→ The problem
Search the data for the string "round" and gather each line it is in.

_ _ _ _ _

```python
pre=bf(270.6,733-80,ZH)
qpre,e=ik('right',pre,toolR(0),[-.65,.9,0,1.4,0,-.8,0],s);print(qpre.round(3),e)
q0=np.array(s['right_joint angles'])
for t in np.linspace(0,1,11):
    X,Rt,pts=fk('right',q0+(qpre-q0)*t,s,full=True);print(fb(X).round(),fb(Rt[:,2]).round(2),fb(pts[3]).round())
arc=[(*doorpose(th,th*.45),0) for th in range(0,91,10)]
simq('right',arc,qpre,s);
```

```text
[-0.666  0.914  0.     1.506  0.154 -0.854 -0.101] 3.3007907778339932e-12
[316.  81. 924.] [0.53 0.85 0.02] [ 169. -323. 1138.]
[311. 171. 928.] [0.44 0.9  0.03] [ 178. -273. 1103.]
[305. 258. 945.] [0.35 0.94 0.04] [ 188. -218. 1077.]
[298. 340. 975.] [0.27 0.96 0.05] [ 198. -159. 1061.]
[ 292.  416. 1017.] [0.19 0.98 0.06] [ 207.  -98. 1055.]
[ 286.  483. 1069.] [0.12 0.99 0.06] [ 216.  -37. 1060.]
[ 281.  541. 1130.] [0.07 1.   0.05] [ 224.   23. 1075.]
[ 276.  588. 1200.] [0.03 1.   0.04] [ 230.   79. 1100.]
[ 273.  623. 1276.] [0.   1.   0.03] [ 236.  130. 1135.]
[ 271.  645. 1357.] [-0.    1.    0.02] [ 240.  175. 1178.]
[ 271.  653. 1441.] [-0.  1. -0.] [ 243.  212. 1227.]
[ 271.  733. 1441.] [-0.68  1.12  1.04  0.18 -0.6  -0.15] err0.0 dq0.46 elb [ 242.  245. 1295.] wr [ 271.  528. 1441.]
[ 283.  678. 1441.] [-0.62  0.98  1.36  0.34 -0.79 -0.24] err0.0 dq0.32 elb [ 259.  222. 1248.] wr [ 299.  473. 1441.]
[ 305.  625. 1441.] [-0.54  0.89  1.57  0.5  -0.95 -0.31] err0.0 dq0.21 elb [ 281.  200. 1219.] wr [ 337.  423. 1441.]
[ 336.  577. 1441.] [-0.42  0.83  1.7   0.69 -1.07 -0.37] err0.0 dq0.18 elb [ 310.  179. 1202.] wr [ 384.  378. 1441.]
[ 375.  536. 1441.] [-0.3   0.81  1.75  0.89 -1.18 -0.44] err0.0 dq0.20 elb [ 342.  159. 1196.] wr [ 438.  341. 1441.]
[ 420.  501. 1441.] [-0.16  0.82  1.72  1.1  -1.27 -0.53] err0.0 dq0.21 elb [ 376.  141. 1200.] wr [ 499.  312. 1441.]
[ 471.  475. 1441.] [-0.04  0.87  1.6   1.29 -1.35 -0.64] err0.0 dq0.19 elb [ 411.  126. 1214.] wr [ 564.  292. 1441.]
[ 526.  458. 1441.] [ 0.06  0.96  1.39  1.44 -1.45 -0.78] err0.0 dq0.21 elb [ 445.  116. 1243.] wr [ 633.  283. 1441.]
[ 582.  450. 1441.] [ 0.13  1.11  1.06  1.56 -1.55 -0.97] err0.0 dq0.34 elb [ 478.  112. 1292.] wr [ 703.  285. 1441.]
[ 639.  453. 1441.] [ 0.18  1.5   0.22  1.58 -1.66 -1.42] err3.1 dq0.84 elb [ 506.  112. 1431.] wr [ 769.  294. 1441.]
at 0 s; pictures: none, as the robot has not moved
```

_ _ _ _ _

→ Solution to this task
qpre,e=ik('right',pre,toolR(0),[-.65,.9,0,1.4,0,-.8,0],s);print(qpre.round(3),e)
    X,Rt,pts=fk('right',q0+(qpre-q0)*t,s,full=True);print(fb(X).round(),fb(Rt[:,2]).round(2),fb(pts[3]).round())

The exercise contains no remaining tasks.